The June national online survey of 1,002 parents and caregivers of children ages 10 and under has a 3.1% margin of error, Safe Kids say.

It also found some puzzling trends among those who self-reported that it's sometimes acceptable to let a child ride unrestrained.

More affluent parents, more educated parents, fathers and younger parents were more likely to say it was OK to ride unrestrained. For example, 34% of parents with an annual household income of $100,000 or more said it was sometimes acceptable to do that compared with just 15% of parents making less than $35,000. Parents with graduate degrees were twice as likely as parents with a high school education – 20% to 10% -- to do it.

Researchers don't yet have an explanation for those trends, says Kate Carr, president and CEO of Safe Kids Worldwide, a global network of organizations working to prevent childhood injuries. "We haven't done a focus group yet that would ask, Do they think their car is safer? Do they think they're a safer driver?"

Her organization (www.safekids.org) offers parents of young children three key pieces of advice:

•Buckle up children on every ride, every time.

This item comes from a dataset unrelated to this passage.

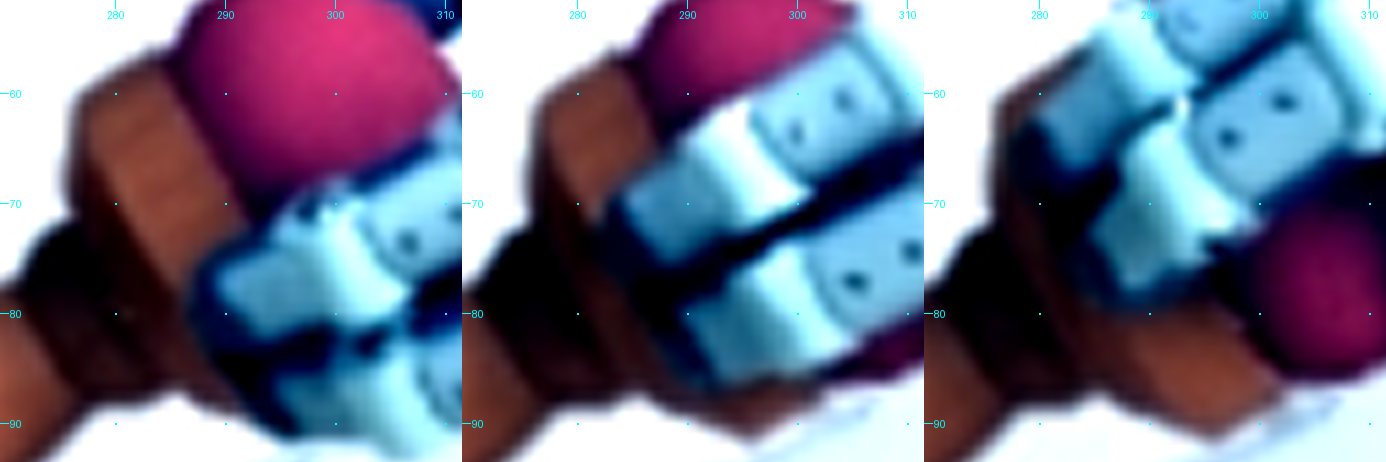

•Talk to other parents who are driving your kids about the importance of buckling up.

•Check that the right child safety seat is being used and that it's installed properly.

In addition, Carr and Kleinert say parents should never treat buckling up as a punishment, something they don't have to do if they have been well-behaved; rather, they say, it should be automatic.

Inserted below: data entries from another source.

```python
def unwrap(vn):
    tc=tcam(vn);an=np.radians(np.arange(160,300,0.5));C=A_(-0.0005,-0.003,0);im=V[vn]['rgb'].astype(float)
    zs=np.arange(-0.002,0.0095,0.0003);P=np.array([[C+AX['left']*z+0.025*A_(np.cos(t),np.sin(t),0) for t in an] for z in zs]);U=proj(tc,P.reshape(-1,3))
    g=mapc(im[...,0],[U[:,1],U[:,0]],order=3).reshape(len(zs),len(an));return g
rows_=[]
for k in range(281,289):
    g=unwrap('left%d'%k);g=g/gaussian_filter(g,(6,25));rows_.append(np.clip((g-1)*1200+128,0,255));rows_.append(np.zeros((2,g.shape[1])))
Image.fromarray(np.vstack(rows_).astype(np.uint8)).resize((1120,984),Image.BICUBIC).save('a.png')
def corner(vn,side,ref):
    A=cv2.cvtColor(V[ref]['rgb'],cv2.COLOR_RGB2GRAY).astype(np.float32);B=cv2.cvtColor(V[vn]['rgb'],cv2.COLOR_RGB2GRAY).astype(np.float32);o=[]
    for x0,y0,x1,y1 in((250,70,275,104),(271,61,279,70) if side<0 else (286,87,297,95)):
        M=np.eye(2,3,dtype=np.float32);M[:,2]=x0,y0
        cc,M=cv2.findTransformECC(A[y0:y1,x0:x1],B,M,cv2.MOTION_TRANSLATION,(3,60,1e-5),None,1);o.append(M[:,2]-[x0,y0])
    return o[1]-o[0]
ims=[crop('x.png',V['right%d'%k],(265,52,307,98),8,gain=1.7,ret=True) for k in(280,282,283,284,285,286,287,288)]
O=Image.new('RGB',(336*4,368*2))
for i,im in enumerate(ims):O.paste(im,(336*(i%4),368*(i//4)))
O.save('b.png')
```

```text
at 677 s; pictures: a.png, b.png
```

With children in booster seats, the restraint shouldn't be removed even if the child doesn't like it, they say.

That's a lesson Ed Beaudette, 49, of Nevada City, Calif., knows all too well. On July 20, 2003, he was returning from vacation with his 9-month-old daughter, Nora. She was irritable, and seemed hot and uncomfortable. Her mother, Heidi Obenosky, unbuckled Nora to remove some of her clothes.

Before Nora was buckled back in, Beaudette nodded off and crashed. Nora was killed.

Beaudette and Obenosky became child safety seat advocates. "I saw a poster that said, 'A crying baby is an alive baby,'" Beaudette says. "That really hit me. Had I just ignored my parental compassion and used common sense and let Nora cry a few more miles, right now I'd be making plans for Nora's 11th birthday instead of talking to you."